Le rapport du Conseil supérieur du notariat consacre ainsi une part importante de ses propositions aux avantages matrimoniaux et à la recherche d’une plus grande souplesse dans leur mise en œuvre. L'enjeu est clair : permettre au conjoint survivant d'être suffisamment protégé tout en tenant compte, au moment du décès, de ses besoins réels et de ceux des enfants.
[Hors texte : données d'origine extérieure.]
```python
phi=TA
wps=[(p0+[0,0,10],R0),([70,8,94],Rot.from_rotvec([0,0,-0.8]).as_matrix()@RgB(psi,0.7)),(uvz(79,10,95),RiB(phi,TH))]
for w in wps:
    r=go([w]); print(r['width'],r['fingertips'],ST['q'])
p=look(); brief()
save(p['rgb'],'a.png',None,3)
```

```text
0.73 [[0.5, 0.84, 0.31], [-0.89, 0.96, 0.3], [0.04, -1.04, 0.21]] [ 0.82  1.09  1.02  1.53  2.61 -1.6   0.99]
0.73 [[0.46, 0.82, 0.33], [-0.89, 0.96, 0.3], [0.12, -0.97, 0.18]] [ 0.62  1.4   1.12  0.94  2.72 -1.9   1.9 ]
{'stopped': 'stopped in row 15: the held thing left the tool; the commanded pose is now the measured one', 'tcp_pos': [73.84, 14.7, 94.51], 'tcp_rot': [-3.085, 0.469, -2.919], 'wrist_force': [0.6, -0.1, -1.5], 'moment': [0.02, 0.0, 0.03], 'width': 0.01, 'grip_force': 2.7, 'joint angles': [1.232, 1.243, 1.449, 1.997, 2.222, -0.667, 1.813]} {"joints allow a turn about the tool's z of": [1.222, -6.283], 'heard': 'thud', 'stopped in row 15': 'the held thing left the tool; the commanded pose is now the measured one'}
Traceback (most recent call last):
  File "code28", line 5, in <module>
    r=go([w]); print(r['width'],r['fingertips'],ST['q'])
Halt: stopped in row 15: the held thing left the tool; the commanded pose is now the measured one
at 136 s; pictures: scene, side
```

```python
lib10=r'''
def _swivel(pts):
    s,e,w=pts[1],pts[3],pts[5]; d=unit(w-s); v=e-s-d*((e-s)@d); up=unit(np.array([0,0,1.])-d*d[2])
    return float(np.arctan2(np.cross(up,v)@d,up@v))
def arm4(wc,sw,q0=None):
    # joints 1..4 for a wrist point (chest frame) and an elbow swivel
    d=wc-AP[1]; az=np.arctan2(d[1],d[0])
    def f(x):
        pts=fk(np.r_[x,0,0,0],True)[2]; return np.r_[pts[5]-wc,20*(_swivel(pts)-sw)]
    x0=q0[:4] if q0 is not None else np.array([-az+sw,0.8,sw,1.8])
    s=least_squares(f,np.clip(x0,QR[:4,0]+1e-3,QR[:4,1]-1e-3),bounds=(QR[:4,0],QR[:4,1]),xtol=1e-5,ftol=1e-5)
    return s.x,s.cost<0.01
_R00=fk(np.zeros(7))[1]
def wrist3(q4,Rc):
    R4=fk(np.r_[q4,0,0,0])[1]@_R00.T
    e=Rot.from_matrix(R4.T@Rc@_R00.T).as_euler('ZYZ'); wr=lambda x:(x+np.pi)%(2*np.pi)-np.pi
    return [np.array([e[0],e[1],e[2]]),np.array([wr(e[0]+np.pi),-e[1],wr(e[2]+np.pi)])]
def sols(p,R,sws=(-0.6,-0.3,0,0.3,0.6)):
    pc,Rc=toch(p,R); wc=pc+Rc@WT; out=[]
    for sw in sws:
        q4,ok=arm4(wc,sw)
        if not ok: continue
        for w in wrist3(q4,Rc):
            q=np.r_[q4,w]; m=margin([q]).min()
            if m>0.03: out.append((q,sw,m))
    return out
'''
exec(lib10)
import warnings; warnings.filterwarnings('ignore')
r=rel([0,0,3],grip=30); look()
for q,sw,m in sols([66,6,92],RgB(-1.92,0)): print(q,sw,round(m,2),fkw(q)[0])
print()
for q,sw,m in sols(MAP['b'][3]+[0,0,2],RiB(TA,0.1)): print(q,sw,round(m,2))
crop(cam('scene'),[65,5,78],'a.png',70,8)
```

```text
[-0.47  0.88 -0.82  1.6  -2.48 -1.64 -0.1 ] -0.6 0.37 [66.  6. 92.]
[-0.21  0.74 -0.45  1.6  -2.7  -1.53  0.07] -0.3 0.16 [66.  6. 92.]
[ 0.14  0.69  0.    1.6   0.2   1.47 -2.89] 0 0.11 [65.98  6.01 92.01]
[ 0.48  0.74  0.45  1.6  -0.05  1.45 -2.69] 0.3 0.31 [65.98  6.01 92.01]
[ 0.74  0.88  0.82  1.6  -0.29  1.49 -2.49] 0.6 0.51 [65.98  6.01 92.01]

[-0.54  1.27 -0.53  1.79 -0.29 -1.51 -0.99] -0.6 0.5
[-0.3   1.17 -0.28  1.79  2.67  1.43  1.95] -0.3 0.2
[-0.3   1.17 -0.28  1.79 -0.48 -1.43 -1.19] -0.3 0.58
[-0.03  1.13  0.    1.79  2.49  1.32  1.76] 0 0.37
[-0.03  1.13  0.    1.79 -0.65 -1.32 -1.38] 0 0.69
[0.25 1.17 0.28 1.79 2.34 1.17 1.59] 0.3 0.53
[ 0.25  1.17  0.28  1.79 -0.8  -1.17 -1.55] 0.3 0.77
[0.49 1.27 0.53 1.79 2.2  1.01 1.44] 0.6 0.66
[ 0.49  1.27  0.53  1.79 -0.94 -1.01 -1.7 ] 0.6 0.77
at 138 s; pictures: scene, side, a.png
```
La question prend encore davantage d’importance dans les familles recomposées. Protéger fortement le conjoint peut parfois entrer en tension avec le souhait de transmettre certains biens ou souvenirs familiaux aux enfants d’une précédente union. Le rapport souligne précisément l’intérêt de solutions permettant de mieux concilier ces objectifs et de préserver l’équilibre familial.

Préparer la transmission ne consiste donc pas uniquement à rédiger un testament ou à réaliser des donations. Le régime matrimonial fait lui aussi partie de la stratégie de protection du conjoint et de transmission aux enfants.

Votre patrimoine a changé. Votre régime matrimonial aussi devrait peut-être être réexaminé

Un contrat de mariage n’est pas nécessairement figé pour toute la vie. Le droit permet aujourd’hui aux époux, sous certaines conditions, de modifier ou de changer leur régime matrimonial dans l’intérêt de la famille. Le rapport du Conseil supérieur du notariat propose d’ailleurs de poursuivre la simplification et la sécurisation de cette démarche. Il rappelle que l’organisation patrimoniale du couple influence non seulement les rapports entre les époux, mais également les patrimoines qui seront un jour transmis à leurs héritiers.

Il peut donc être pertinent de refaire le point après plusieurs années de mariage, et notamment lorsqu’un événement important est intervenu : développement ou cession d’une entreprise, acquisition d’un patrimoine immobilier significatif, héritage ou donation, naissance ou départ des enfants, famille recomposée, forte évolution du patrimoine de l’un des conjoints ou préparation de la retraite et de la transmission.

Et si votre régime matrimonial était devenu le maillon oublié de votre stratégie patrimoniale ?

Nous analysons régulièrement la composition des placements, la fiscalité, la retraite ou encore la transmission. La manière dont le couple organise juridiquement son patrimoine mérite la même attention.

Un bilan patrimonial peut permettre de vérifier la cohérence entre votre situation matrimoniale actuelle, la nature de vos actifs, vos risques professionnels et vos objectifs de protection du conjoint et des enfants.

Nous vous proposons de faire le point avec votre conseiller afin de déterminer si votre organisation matrimoniale est toujours adaptée à votre patrimoine et à vos priorités familiales. Lorsque cela est nécessaire, cette réflexion est naturellement menée en coordination avec votre notaire et vos autres conseils.

Le rapport du Conseil supérieur du notariat de septembre 2026 formule des propositions d’évolution du droit : celles-ci ne doivent pas être confondues avec des dispositions législatives déjà adoptées. L’intérêt du rapport est aussi de mettre en lumière, dès aujourd’hui, les questions patrimoniales auxquelles les couples sont confrontés.